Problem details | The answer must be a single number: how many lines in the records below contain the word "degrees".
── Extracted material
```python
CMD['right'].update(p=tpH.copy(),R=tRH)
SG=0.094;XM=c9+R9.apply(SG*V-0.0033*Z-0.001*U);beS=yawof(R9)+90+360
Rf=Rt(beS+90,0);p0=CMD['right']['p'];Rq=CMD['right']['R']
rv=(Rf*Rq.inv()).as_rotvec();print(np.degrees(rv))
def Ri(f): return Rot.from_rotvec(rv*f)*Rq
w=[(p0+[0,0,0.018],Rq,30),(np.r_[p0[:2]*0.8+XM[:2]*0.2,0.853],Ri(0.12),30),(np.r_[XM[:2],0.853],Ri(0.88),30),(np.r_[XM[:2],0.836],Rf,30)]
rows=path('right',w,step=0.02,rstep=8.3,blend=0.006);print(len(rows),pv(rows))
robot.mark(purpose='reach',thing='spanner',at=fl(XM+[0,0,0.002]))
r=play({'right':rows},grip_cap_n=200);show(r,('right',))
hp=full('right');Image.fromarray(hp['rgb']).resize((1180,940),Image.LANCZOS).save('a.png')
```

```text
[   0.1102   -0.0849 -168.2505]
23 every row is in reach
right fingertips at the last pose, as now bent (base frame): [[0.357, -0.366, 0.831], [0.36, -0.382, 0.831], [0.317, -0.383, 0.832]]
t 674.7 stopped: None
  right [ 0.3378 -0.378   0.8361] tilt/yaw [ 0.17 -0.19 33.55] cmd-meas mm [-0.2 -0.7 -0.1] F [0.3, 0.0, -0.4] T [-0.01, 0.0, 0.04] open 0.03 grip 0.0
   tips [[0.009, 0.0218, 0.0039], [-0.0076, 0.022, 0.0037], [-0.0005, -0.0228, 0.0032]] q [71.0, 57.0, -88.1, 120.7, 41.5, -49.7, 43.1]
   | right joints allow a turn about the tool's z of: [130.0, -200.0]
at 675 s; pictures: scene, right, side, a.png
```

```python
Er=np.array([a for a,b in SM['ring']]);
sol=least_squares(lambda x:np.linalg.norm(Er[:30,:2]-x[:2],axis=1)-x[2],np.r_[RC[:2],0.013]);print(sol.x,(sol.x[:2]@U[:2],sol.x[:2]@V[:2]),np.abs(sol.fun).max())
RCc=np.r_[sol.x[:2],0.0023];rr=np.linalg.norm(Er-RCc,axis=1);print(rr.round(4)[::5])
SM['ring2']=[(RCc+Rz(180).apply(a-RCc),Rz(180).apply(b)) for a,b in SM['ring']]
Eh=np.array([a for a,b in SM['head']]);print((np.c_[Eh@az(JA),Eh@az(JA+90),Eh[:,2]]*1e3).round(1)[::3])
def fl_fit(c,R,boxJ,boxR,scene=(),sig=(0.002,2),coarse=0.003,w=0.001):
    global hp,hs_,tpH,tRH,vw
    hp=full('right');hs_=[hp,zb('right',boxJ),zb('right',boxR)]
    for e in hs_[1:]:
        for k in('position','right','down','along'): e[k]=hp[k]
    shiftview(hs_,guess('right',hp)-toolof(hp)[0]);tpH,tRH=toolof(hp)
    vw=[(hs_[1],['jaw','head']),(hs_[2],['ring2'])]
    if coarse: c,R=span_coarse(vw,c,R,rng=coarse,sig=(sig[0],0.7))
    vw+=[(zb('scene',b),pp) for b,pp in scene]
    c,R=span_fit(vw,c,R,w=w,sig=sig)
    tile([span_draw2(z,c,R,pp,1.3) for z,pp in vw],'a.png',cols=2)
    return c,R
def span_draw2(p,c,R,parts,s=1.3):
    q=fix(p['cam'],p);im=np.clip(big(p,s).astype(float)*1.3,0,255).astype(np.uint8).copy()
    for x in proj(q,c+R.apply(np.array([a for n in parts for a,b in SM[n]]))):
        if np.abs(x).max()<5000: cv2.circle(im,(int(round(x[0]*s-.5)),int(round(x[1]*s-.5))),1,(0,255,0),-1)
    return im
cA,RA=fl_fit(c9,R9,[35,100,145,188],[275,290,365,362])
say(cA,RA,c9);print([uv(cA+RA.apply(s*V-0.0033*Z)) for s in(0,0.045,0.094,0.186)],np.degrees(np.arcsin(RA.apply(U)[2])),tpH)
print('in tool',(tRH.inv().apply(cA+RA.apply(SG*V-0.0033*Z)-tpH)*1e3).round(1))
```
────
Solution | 2